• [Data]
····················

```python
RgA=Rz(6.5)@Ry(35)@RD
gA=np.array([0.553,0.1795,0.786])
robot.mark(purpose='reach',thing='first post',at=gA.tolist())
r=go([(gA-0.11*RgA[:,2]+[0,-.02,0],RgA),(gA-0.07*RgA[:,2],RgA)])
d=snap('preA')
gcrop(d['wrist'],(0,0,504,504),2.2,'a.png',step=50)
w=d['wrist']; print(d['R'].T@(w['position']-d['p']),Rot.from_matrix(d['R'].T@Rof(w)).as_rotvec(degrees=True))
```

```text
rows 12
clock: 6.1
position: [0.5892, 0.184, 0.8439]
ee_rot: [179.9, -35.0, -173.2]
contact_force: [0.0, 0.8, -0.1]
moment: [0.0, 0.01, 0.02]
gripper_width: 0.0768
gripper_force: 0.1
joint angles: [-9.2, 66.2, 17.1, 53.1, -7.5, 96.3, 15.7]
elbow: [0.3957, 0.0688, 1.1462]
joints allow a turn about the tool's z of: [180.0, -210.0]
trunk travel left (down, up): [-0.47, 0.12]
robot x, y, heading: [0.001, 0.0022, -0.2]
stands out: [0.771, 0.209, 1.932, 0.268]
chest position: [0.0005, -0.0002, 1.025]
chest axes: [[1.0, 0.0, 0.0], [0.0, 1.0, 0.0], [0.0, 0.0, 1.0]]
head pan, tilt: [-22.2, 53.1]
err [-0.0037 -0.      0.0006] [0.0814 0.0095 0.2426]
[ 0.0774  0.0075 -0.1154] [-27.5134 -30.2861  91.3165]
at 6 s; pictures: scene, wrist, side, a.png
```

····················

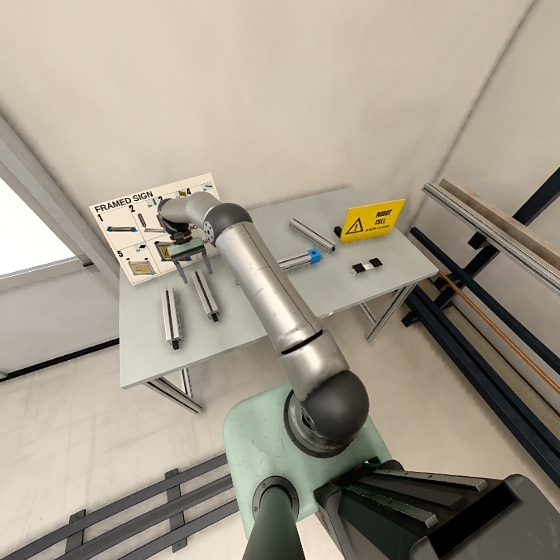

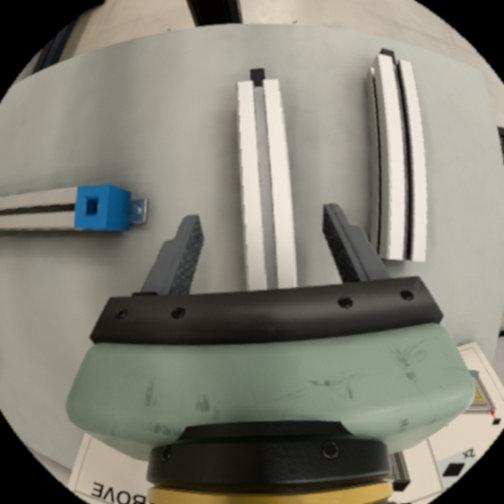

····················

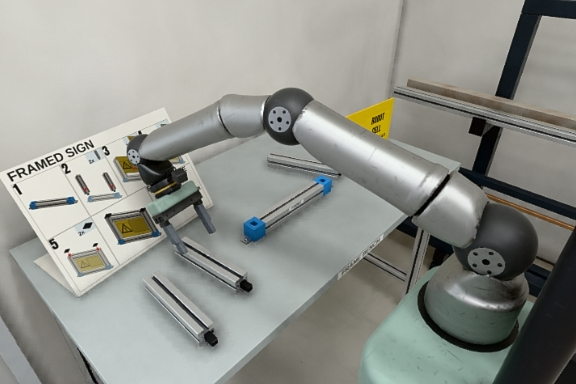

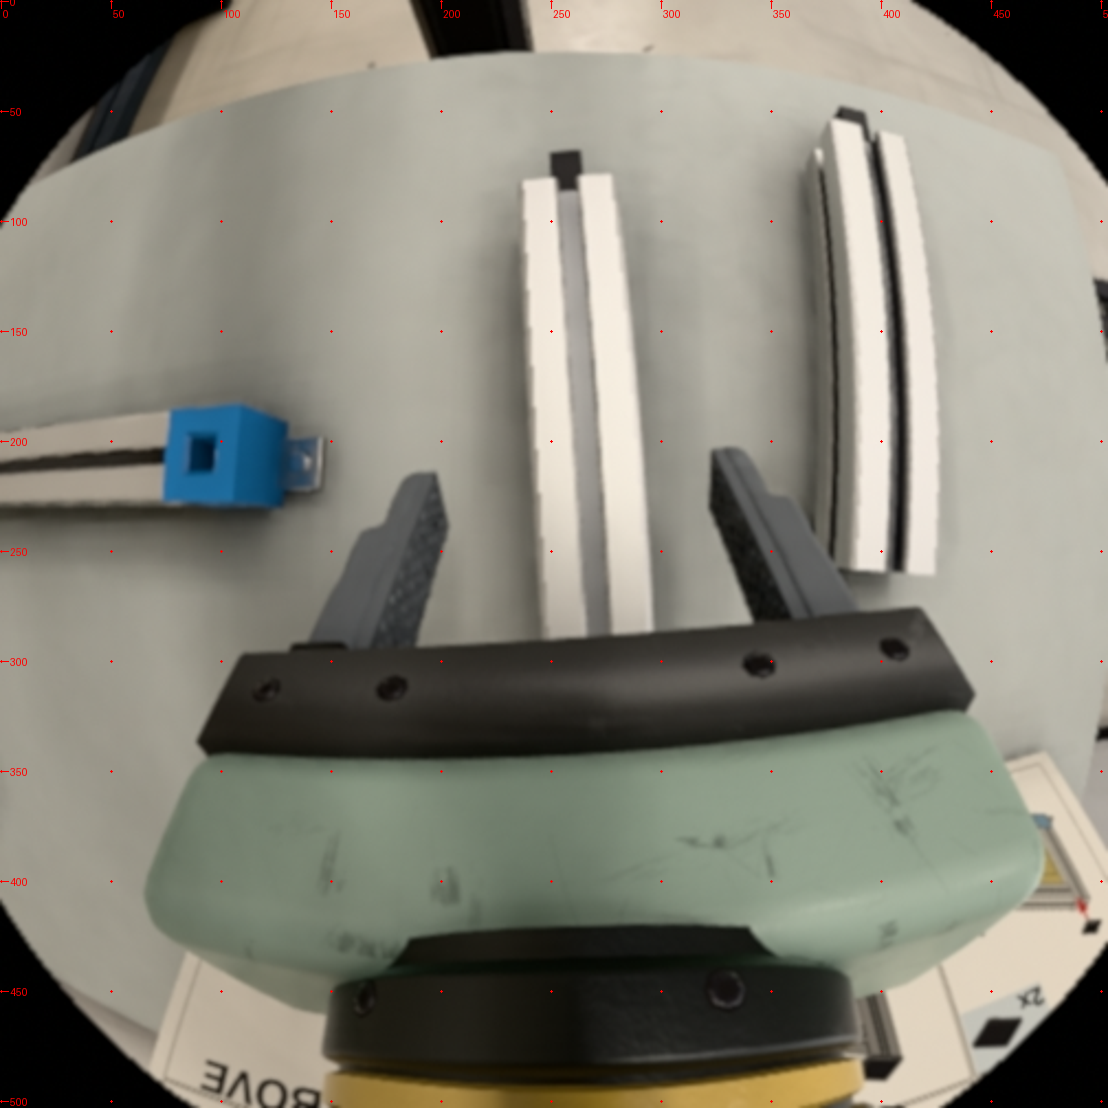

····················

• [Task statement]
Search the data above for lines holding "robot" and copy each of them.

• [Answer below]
robot.mark(purpose='reach',thing='first post',at=gA.tolist())
robot x, y, heading: [0.001, 0.0022, -0.2]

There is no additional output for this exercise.